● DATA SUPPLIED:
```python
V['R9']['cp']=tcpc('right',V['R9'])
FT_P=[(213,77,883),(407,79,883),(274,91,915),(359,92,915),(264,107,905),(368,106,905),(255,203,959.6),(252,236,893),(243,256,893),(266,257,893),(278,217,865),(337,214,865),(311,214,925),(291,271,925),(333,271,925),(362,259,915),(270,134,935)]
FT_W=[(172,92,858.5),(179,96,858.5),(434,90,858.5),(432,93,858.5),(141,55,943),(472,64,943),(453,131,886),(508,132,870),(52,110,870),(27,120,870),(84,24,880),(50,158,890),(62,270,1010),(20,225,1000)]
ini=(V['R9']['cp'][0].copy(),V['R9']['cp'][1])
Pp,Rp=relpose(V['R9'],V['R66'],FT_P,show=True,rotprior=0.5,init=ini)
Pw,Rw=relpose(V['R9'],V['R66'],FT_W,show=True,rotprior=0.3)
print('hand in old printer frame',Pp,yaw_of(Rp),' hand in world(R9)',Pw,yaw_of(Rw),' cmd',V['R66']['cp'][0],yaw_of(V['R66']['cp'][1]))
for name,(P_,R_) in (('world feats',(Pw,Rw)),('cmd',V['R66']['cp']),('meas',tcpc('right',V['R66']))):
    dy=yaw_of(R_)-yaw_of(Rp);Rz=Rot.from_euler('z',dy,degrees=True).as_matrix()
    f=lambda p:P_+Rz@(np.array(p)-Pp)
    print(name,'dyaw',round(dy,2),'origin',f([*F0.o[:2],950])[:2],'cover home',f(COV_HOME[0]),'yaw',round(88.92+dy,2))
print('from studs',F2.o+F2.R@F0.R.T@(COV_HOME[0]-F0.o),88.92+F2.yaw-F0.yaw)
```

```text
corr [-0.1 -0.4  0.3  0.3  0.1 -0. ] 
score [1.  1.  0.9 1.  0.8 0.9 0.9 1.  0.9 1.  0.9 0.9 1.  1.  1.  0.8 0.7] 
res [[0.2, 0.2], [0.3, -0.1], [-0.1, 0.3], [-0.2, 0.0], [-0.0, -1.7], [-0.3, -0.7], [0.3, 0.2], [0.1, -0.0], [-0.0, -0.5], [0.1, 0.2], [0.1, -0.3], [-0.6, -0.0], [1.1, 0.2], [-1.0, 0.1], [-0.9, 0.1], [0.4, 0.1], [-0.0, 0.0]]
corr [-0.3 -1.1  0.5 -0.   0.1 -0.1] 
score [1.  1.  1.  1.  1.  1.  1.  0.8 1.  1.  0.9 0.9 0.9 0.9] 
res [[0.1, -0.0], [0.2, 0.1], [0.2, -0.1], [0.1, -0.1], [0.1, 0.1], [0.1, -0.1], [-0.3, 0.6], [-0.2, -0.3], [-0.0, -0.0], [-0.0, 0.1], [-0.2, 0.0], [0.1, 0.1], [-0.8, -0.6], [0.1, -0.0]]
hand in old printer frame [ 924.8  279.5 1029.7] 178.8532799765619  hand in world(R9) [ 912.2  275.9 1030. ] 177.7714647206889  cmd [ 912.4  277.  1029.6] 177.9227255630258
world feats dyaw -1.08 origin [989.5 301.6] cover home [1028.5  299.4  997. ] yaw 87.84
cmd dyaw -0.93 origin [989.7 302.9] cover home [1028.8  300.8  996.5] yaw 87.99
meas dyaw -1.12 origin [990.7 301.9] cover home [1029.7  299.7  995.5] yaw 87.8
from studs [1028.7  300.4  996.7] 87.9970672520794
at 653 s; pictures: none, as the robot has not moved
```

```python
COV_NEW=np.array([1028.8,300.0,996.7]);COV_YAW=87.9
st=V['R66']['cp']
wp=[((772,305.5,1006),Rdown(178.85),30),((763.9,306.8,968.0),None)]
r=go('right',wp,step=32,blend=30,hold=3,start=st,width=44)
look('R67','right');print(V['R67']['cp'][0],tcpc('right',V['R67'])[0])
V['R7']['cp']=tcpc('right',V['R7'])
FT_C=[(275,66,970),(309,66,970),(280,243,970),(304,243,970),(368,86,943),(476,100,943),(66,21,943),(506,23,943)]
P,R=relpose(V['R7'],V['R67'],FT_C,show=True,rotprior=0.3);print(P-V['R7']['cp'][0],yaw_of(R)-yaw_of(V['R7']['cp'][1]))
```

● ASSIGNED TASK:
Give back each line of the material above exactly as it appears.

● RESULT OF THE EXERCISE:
```python
V['R9']['cp']=tcpc('right',V['R9'])
FT_P=[(213,77,883),(407,79,883),(274,91,915),(359,92,915),(264,107,905),(368,106,905),(255,203,959.6),(252,236,893),(243,256,893),(266,257,893),(278,217,865),(337,214,865),(311,214,925),(291,271,925),(333,271,925),(362,259,915),(270,134,935)]
FT_W=[(172,92,858.5),(179,96,858.5),(434,90,858.5),(432,93,858.5),(141,55,943),(472,64,943),(453,131,886),(508,132,870),(52,110,870),(27,120,870),(84,24,880),(50,158,890),(62,270,1010),(20,225,1000)]
ini=(V['R9']['cp'][0].copy(),V['R9']['cp'][1])
Pp,Rp=relpose(V['R9'],V['R66'],FT_P,show=True,rotprior=0.5,init=ini)
Pw,Rw=relpose(V['R9'],V['R66'],FT_W,show=True,rotprior=0.3)
print('hand in old printer frame',Pp,yaw_of(Rp),' hand in world(R9)',Pw,yaw_of(Rw),' cmd',V['R66']['cp'][0],yaw_of(V['R66']['cp'][1]))
for name,(P_,R_) in (('world feats',(Pw,Rw)),('cmd',V['R66']['cp']),('meas',tcpc('right',V['R66']))):
    dy=yaw_of(R_)-yaw_of(Rp);Rz=Rot.from_euler('z',dy,degrees=True).as_matrix()
    f=lambda p:P_+Rz@(np.array(p)-Pp)
    print(name,'dyaw',round(dy,2),'origin',f([*F0.o[:2],950])[:2],'cover home',f(COV_HOME[0]),'yaw',round(88.92+dy,2))
print('from studs',F2.o+F2.R@F0.R.T@(COV_HOME[0]-F0.o),88.92+F2.yaw-F0.yaw)
```

```text
corr [-0.1 -0.4  0.3  0.3  0.1 -0. ] 
score [1.  1.  0.9 1.  0.8 0.9 0.9 1.  0.9 1.  0.9 0.9 1.  1.  1.  0.8 0.7] 
res [[0.2, 0.2], [0.3, -0.1], [-0.1, 0.3], [-0.2, 0.0], [-0.0, -1.7], [-0.3, -0.7], [0.3, 0.2], [0.1, -0.0], [-0.0, -0.5], [0.1, 0.2], [0.1, -0.3], [-0.6, -0.0], [1.1, 0.2], [-1.0, 0.1], [-0.9, 0.1], [0.4, 0.1], [-0.0, 0.0]]
corr [-0.3 -1.1  0.5 -0.   0.1 -0.1] 
score [1.  1.  1.  1.  1.  1.  1.  0.8 1.  1.  0.9 0.9 0.9 0.9] 
res [[0.1, -0.0], [0.2, 0.1], [0.2, -0.1], [0.1, -0.1], [0.1, 0.1], [0.1, -0.1], [-0.3, 0.6], [-0.2, -0.3], [-0.0, -0.0], [-0.0, 0.1], [-0.2, 0.0], [0.1, 0.1], [-0.8, -0.6], [0.1, -0.0]]
hand in old printer frame [ 924.8  279.5 1029.7] 178.8532799765619  hand in world(R9) [ 912.2  275.9 1030. ] 177.7714647206889  cmd [ 912.4  277.  1029.6] 177.9227255630258
world feats dyaw -1.08 origin [989.5 301.6] cover home [1028.5  299.4  997. ] yaw 87.84
cmd dyaw -0.93 origin [989.7 302.9] cover home [1028.8  300.8  996.5] yaw 87.99
meas dyaw -1.12 origin [990.7 301.9] cover home [1029.7  299.7  995.5] yaw 87.8
from studs [1028.7  300.4  996.7] 87.9970672520794
at 653 s; pictures: none, as the robot has not moved
```

```python
COV_NEW=np.array([1028.8,300.0,996.7]);COV_YAW=87.9
st=V['R66']['cp']
wp=[((772,305.5,1006),Rdown(178.85),30),((763.9,306.8,968.0),None)]
r=go('right',wp,step=32,blend=30,hold=3,start=st,width=44)
look('R67','right');print(V['R67']['cp'][0],tcpc('right',V['R67'])[0])
V['R7']['cp']=tcpc('right',V['R7'])
FT_C=[(275,66,970),(309,66,970),(280,243,970),(304,243,970),(368,86,943),(476,100,943),(66,21,943),(506,23,943)]
P,R=relpose(V['R7'],V['R67'],FT_C,show=True,rotprior=0.3);print(P-V['R7']['cp'][0],yaw_of(R)-yaw_of(V['R7']['cp'][1]))
```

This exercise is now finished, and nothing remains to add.